Toxic waste dumped 10 times in same road in south Armagh
Toxic waste from fuel laundering has been dumped along the same road in south Armagh ten times, Stormont's environment minister has revealed.
Alex Attwood gave the details to the assembly when he was asked about cross-border co-operation on fuel smuggling.
He said hauliers' representatives had told him they believed up to 50% of hauliers were now using illegal fuel.
The roads minister, Danny Kennedy, said describing border fuel smuggling as an "epidemic" no longer did it justice.
Mr Kennedy told MLAs he believed republican paramilitaries were gaining from the proceeds of fuel laundering in south Armagh and it was having a "sinister impact" on community relations in the area.
The ministers made the remarks as they updated MLAs on the details of a recent north-south ministerial meeting, set up to promote greater co-operation between government departments in Northern Ireland and the Irish Republic.

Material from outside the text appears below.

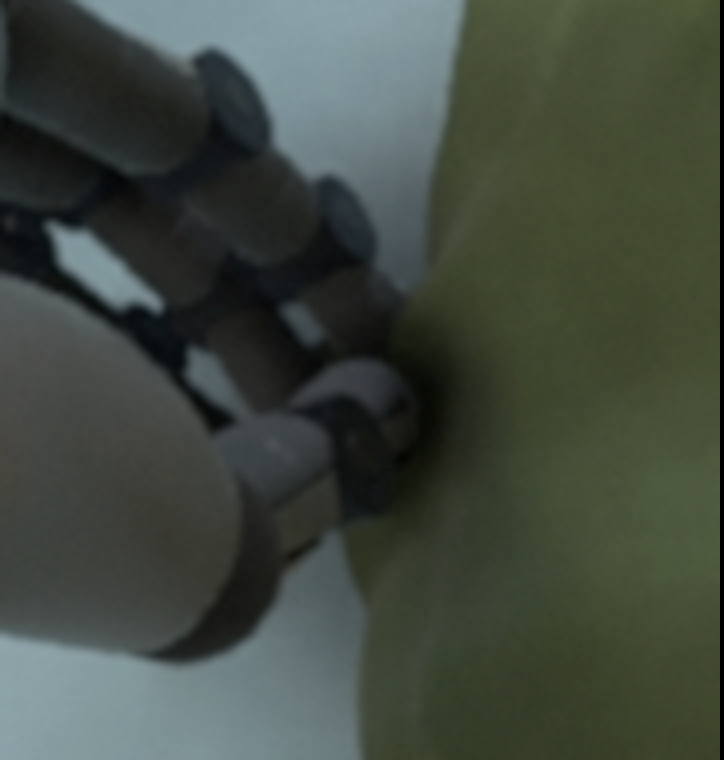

The DUP asked Mr Attwood to outline the nature and extent of illegality detected in haulage and transport industries, as a result of such cross-border co-operation.
The environment minister said the situation regarding the use of illegal fuel was "acute" and an escalation in the authorities' response to the problem was required.
Mr Attwood told MLAs: "I have a map, for example, in my department where we have identified those parts of the north, in particular in south Armagh, where there has been multiple occasions where fuel sludge has been abandoned in essentially the same place, for that then to be collected by the relevant authorities.
"There is a road in Northern Ireland where sludge has been dumped following fuel laundering on ten separate occasions, at about the same location."
Mr Attwood said he had met representatives of the Road Haulage Association on Monday and they had expressed concerns about the impact laundered fuel was having on those firms who obeyed the law.
"It is their view, for example, that even in the last number of months, because of challenging economic circumstances, and given the benefit (and I use that word in a very neutral way) to hauliers who use illegal fuel, in terms of savings per gallon and benefit per mile, that it is having a hugely disproportionate impact on legitimate business," he said.
"It is the view of legitimate business that up to, and maybe in excess, of 50% of hauliers are now using illegal fuel and that those multiple, small family businesses in particular in the north, who have served this part of the world very well over many years, that they are now facing the most immediate threat given the scale of illegal use."
Mr Kennedy said many unionist constituents living in isolated rural areas close to the border had contacted him about fuel smuggling and abandoned toxic waste near their homes.
"It was put to me frankly, when I was told 'they're dumping the diesel where once they were dumping the bodies'," Mr Kennedy said.
The roads minister added: "That has very sinister implications for what is called a shared future."
He said that the law of the land had to extend to all areas, including south Armagh.
"It is inescapable to me that monies generated from this black economy and this illegal activity ultimately will find their way back to republican paramilitaries," Mr Kennedy told the assembly.
The BBC asked Mr Attwood's department to identify the road on which the minister said toxic waste had been dumped on ten occasions.
However, a spokeswoman said that "unfortunately the information held by Northern Ireland Environment Agency on the locations of dumped laundered fuel residues is used in the investigation of criminal offending and is passed to other authorities for further criminal investigation".
"Therefore NIEA are not in a position to release this information," she added.